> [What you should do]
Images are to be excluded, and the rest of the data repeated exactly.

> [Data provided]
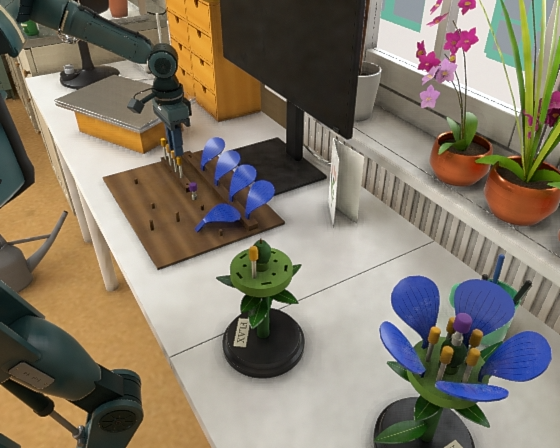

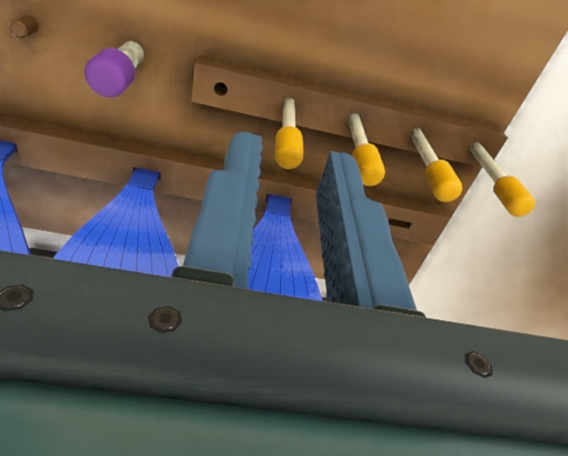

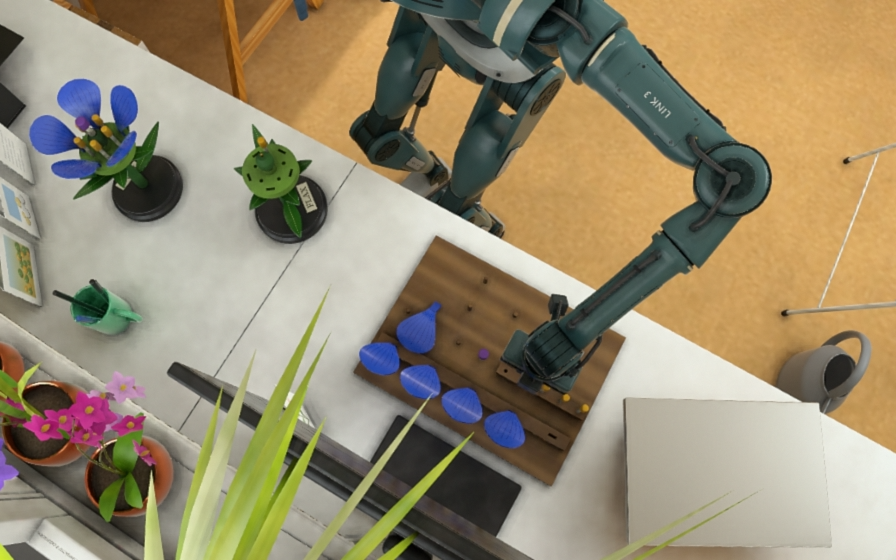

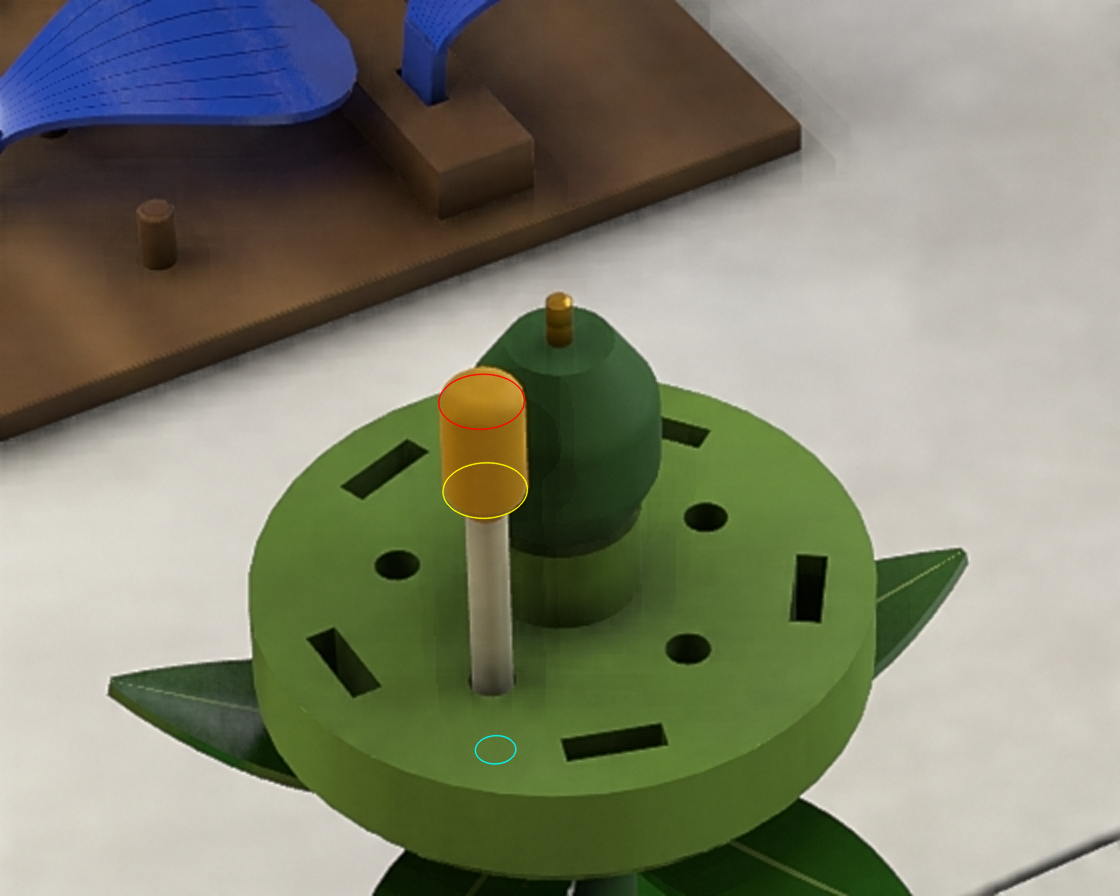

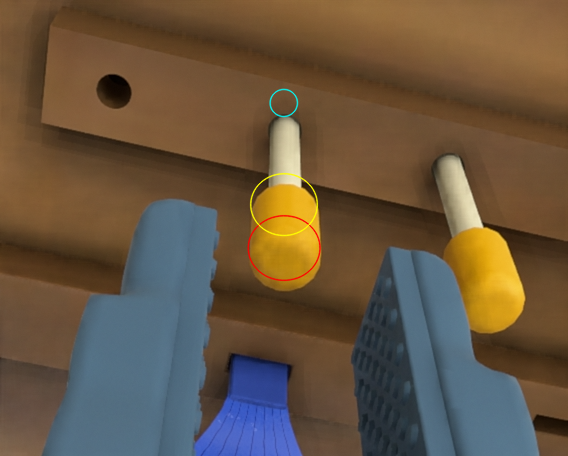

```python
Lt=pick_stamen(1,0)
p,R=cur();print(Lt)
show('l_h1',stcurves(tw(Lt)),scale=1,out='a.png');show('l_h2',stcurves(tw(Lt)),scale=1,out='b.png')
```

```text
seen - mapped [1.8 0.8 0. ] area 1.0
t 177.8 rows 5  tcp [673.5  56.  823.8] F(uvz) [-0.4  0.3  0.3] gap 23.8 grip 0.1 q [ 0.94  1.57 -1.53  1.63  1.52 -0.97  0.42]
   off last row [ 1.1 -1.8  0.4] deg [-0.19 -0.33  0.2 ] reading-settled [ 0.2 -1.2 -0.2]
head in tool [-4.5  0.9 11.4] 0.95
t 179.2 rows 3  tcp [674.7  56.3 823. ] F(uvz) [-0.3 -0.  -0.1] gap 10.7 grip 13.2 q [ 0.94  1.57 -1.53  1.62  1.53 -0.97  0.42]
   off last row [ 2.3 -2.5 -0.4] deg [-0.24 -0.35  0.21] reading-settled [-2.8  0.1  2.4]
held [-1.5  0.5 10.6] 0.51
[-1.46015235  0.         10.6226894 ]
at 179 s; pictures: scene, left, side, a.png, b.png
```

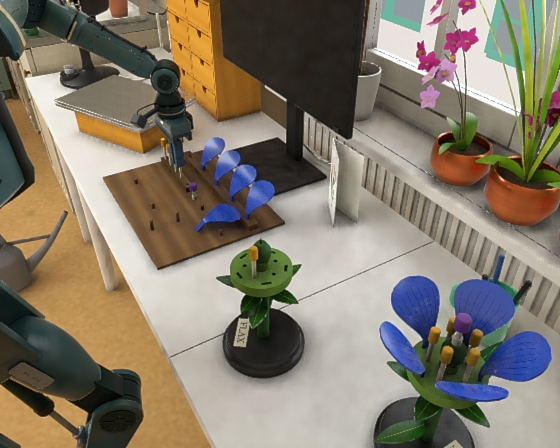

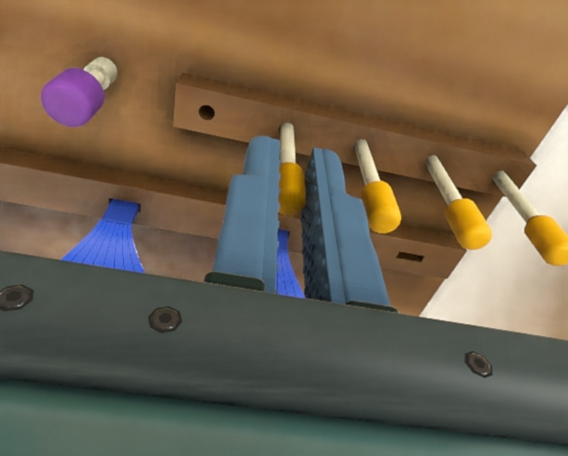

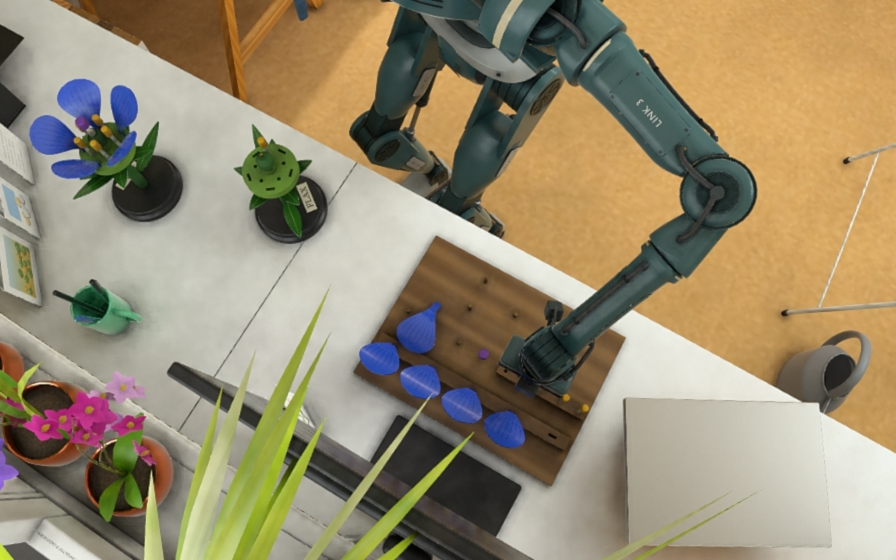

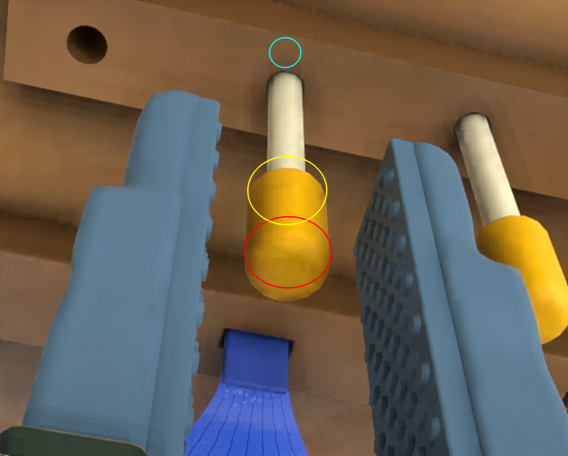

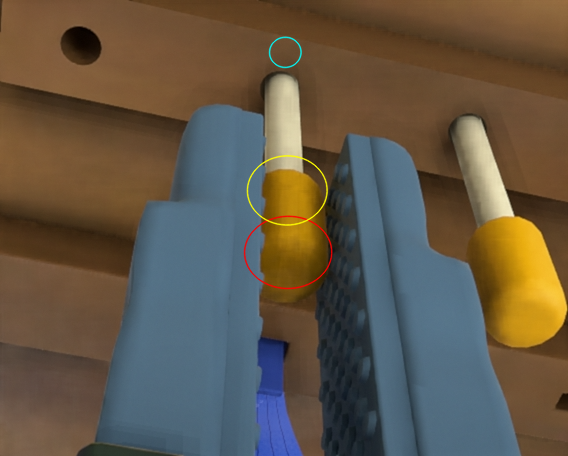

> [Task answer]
```python
Lt=pick_stamen(1,0)
p,R=cur();print(Lt)
show('l_h1',stcurves(tw(Lt)),scale=1,out='a.png');show('l_h2',stcurves(tw(Lt)),scale=1,out='b.png')
```

```text
seen - mapped [1.8 0.8 0. ] area 1.0
t 177.8 rows 5  tcp [673.5  56.  823.8] F(uvz) [-0.4  0.3  0.3] gap 23.8 grip 0.1 q [ 0.94  1.57 -1.53  1.63  1.52 -0.97  0.42]
   off last row [ 1.1 -1.8  0.4] deg [-0.19 -0.33  0.2 ] reading-settled [ 0.2 -1.2 -0.2]
head in tool [-4.5  0.9 11.4] 0.95
t 179.2 rows 3  tcp [674.7  56.3 823. ] F(uvz) [-0.3 -0.  -0.1] gap 10.7 grip 13.2 q [ 0.94  1.57 -1.53  1.62  1.53 -0.97  0.42]
   off last row [ 2.3 -2.5 -0.4] deg [-0.24 -0.35  0.21] reading-settled [-2.8  0.1  2.4]
held [-1.5  0.5 10.6] 0.51
[-1.46015235  0.         10.6226894 ]
at 179 s; pictures: scene, left, side, a.png, b.png
```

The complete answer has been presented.